Divide using synthetic division $$ ( 5x^{4}-17x^{3}-18x^{2}+19x+20 ) \div ( x-4 ) $$
The synthetic division table is:
$$ \begin{array}{c|rrrrr}4&5&-17&-18&19&20\\& & 20& 12& -24& \color{black}{-20} \\ \hline &\color{blue}{5}&\color{blue}{3}&\color{blue}{-6}&\color{blue}{-5}&\color{orangered}{0} \end{array} $$The solution is:
$$ \dfrac{ 5x^{4}-17x^{3}-18x^{2}+19x+20 }{ x-4 } = \color{blue}{5x^{3}+3x^{2}-6x-5} $$Step 1 : Write down the coefficients of the dividend into division table.
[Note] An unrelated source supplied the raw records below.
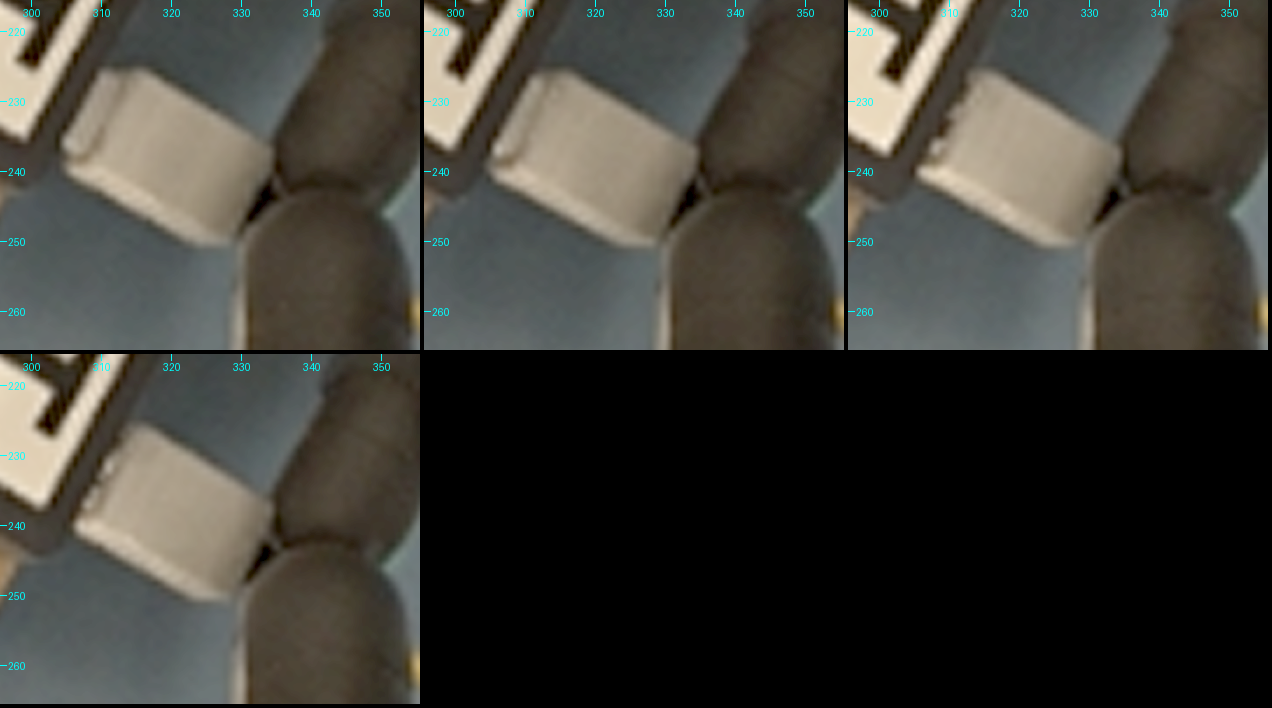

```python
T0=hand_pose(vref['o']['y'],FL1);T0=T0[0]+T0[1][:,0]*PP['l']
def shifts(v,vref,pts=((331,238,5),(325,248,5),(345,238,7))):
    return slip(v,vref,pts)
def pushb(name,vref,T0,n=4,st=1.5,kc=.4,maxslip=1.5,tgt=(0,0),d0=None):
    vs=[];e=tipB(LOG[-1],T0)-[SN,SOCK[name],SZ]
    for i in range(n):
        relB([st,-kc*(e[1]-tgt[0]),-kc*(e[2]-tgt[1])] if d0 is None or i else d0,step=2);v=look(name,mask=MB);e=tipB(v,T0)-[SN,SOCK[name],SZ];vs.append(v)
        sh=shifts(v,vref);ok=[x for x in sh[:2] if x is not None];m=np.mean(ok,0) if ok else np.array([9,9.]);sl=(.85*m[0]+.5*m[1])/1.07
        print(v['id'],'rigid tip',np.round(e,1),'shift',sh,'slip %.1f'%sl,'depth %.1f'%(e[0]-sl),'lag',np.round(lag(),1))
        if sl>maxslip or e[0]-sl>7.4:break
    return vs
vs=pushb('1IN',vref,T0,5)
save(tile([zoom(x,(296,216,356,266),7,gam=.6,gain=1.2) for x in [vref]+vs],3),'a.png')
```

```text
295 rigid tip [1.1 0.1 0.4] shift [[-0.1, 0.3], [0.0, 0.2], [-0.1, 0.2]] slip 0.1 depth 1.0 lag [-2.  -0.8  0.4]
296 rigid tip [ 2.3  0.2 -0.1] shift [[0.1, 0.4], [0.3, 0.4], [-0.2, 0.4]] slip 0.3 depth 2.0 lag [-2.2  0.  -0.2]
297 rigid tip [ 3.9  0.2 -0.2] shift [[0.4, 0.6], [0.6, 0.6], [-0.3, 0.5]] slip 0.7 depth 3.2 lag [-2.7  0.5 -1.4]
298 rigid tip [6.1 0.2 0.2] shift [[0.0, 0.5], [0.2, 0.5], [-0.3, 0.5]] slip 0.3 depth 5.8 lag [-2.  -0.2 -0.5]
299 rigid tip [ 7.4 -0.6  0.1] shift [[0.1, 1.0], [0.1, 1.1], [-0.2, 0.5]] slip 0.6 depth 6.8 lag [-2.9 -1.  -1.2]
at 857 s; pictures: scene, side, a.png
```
Put the zero from $ x -4 = 0 $ ( $ x = \color{blue}{ 4 } $ ) at the left.
$$ \begin{array}{c|rrrrr}\color{blue}{4}&5&-17&-18&19&20\\& & & & & \\ \hline &&&&& \end{array} $$Step 1 : Bring down the leading coefficient to the bottom row.
$$ \begin{array}{c|rrrrr}4&\color{orangered}{ 5 }&-17&-18&19&20\\& & & & & \\ \hline &\color{orangered}{5}&&&& \end{array} $$Step 2 : Multiply by the number on the left, and carry the result into the next column: $ \color{blue}{ 4 } \cdot \color{blue}{ 5 } = \color{blue}{ 20 } $.
$$ \begin{array}{c|rrrrr}\color{blue}{4}&5&-17&-18&19&20\\& & \color{blue}{20} & & & \\ \hline &\color{blue}{5}&&&& \end{array} $$Step 3 : Add down last column: $ \color{orangered}{ -17 } + \color{orangered}{ 20 } = \color{orangered}{ 3 } $
$$ \begin{array}{c|rrrrr}4&5&\color{orangered}{ -17 }&-18&19&20\\& & \color{orangered}{20} & & & \\ \hline &5&\color{orangered}{3}&&& \end{array} $$Step 4 : Multiply by the number on the left, and carry the result into the next column: $ \color{blue}{ 4 } \cdot \color{blue}{ 3 } = \color{blue}{ 12 } $.
$$ \begin{array}{c|rrrrr}\color{blue}{4}&5&-17&-18&19&20\\& & 20& \color{blue}{12} & & \\ \hline &5&\color{blue}{3}&&& \end{array} $$Step 5 : Add down last column: $ \color{orangered}{ -18 } + \color{orangered}{ 12 } = \color{orangered}{ -6 } $
$$ \begin{array}{c|rrrrr}4&5&-17&\color{orangered}{ -18 }&19&20\\& & 20& \color{orangered}{12} & & \\ \hline &5&3&\color{orangered}{-6}&& \end{array} $$Step 6 : Multiply by the number on the left, and carry the result into the next column: $ \color{blue}{ 4 } \cdot \color{blue}{ \left( -6 \right) } = \color{blue}{ -24 } $.
$$ \begin{array}{c|rrrrr}\color{blue}{4}&5&-17&-18&19&20\\& & 20& 12& \color{blue}{-24} & \\ \hline &5&3&\color{blue}{-6}&& \end{array} $$Step 7 : Add down last column: $ \color{orangered}{ 19 } + \color{orangered}{ \left( -24 \right) } = \color{orangered}{ -5 } $
$$ \begin{array}{c|rrrrr}4&5&-17&-18&\color{orangered}{ 19 }&20\\& & 20& 12& \color{orangered}{-24} & \\ \hline &5&3&-6&\color{orangered}{-5}& \end{array} $$Step 8 : Multiply by the number on the left, and carry the result into the next column: $ \color{blue}{ 4 } \cdot \color{blue}{ \left( -5 \right) } = \color{blue}{ -20 } $.
$$ \begin{array}{c|rrrrr}\color{blue}{4}&5&-17&-18&19&20\\& & 20& 12& -24& \color{blue}{-20} \\ \hline &5&3&-6&\color{blue}{-5}& \end{array} $$Step 9 : Add down last column: $ \color{orangered}{ 20 } + \color{orangered}{ \left( -20 \right) } = \color{orangered}{ 0 } $
$$ \begin{array}{c|rrrrr}4&5&-17&-18&19&\color{orangered}{ 20 }\\& & 20& 12& -24& \color{orangered}{-20} \\ \hline &\color{blue}{5}&\color{blue}{3}&\color{blue}{-6}&\color{blue}{-5}&\color{orangered}{0} \end{array} $$Bottom line represents the quotient $ \color{blue}{ 5x^{3}+3x^{2}-6x-5 } $ with a remainder of $ \color{red}{ 0 } $.